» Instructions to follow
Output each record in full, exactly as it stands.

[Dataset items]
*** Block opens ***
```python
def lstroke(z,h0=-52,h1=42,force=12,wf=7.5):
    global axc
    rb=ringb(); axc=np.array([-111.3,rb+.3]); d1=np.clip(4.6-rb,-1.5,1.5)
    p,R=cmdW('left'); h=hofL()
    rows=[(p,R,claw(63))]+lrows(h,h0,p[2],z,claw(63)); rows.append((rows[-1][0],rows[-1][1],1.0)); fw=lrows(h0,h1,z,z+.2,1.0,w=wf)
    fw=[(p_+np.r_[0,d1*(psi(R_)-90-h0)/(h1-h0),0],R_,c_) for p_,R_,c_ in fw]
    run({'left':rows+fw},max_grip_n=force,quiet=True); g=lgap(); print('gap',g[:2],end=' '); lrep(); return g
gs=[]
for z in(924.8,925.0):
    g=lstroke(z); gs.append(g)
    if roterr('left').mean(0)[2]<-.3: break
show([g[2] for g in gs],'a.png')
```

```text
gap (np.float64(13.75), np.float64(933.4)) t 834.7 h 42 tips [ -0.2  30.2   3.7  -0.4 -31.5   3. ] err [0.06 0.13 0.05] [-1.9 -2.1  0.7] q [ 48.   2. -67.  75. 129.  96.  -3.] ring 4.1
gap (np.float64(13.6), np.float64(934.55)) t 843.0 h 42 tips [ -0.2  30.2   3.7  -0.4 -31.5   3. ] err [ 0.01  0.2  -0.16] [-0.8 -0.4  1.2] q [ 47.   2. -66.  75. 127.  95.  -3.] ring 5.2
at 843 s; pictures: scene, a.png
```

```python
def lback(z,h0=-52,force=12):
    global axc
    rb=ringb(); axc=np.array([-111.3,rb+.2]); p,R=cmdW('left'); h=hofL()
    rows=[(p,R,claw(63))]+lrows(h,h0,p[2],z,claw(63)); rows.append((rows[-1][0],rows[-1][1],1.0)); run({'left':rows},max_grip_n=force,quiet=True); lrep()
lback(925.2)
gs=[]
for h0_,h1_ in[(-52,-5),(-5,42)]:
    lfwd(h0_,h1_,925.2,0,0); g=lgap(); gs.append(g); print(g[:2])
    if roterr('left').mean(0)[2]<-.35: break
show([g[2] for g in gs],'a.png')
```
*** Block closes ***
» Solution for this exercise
```python
def lstroke(z,h0=-52,h1=42,force=12,wf=7.5):
    global axc
    rb=ringb(); axc=np.array([-111.3,rb+.3]); d1=np.clip(4.6-rb,-1.5,1.5)
    p,R=cmdW('left'); h=hofL()
    rows=[(p,R,claw(63))]+lrows(h,h0,p[2],z,claw(63)); rows.append((rows[-1][0],rows[-1][1],1.0)); fw=lrows(h0,h1,z,z+.2,1.0,w=wf)
    fw=[(p_+np.r_[0,d1*(psi(R_)-90-h0)/(h1-h0),0],R_,c_) for p_,R_,c_ in fw]
    run({'left':rows+fw},max_grip_n=force,quiet=True); g=lgap(); print('gap',g[:2],end=' '); lrep(); return g
gs=[]
for z in(924.8,925.0):
    g=lstroke(z); gs.append(g)
    if roterr('left').mean(0)[2]<-.3: break
show([g[2] for g in gs],'a.png')
```

```text
gap (np.float64(13.75), np.float64(933.4)) t 834.7 h 42 tips [ -0.2  30.2   3.7  -0.4 -31.5   3. ] err [0.06 0.13 0.05] [-1.9 -2.1  0.7] q [ 48.   2. -67.  75. 129.  96.  -3.] ring 4.1
gap (np.float64(13.6), np.float64(934.55)) t 843.0 h 42 tips [ -0.2  30.2   3.7  -0.4 -31.5   3. ] err [ 0.01  0.2  -0.16] [-0.8 -0.4  1.2] q [ 47.   2. -66.  75. 127.  95.  -3.] ring 5.2
at 843 s; pictures: scene, a.png
```

```python
def lback(z,h0=-52,force=12):
    global axc
    rb=ringb(); axc=np.array([-111.3,rb+.2]); p,R=cmdW('left'); h=hofL()
    rows=[(p,R,claw(63))]+lrows(h,h0,p[2],z,claw(63)); rows.append((rows[-1][0],rows[-1][1],1.0)); run({'left':rows},max_grip_n=force,quiet=True); lrep()
lback(925.2)
gs=[]
for h0_,h1_ in[(-52,-5),(-5,42)]:
    lfwd(h0_,h1_,925.2,0,0); g=lgap(); gs.append(g); print(g[:2])
    if roterr('left').mean(0)[2]<-.35: break
show([g[2] for g in gs],'a.png')
```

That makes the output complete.